Because he felt badly about listing the family home, Mr. Simmons said, he bought his wife a home in Malibu in March 2021, paying around $5.8 million for a modern house on a hilltop so high it’s in “God’s country.” And when the Benedict Canyon house sold for $16 million, he signed a contract to buy a smaller house a few miles away for $10.5 million. The Simmons kids—Nick and Sophie—live next door to each other in L.A. houses their father bought for them.

Mr.

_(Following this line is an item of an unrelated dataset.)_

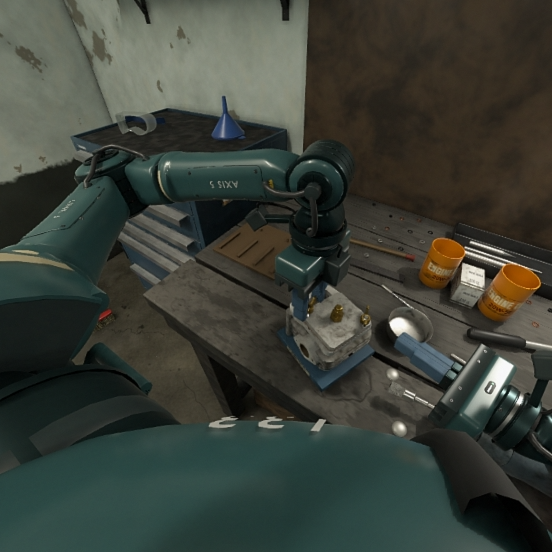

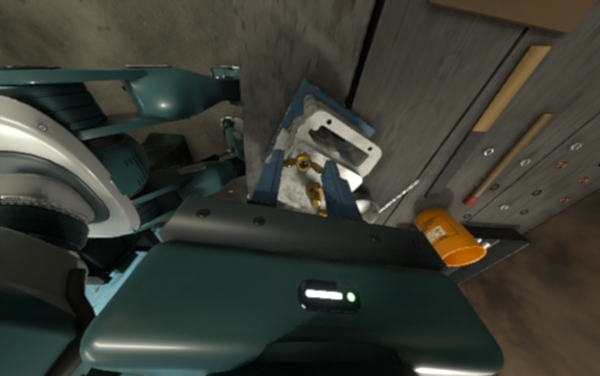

Simmons said he doesn’t think about buying real estate as an investment, rather as a way to show love and gratitude to his family. “I bought the houses for my family because I love them,” he said.

Out-of-state buyers are flooding the Las Vegas market in search of more favorable tax laws, according to Evangelina Duke-Petroni of Berkshire Hathaway HomeServices Nevada Properties, who is co-listing the property with colleague Ivan Sher. After a brief pause during Covid, she said, the market “started snowballing and it has not stopped since.”

“Five years ago, it wasn’t common to have a house listed for over $5 million,” she said. This past summer, a spec house in Henderson traded for $25 million, and another home in the city is listing for $32 million. “That has become the new standard of luxury.”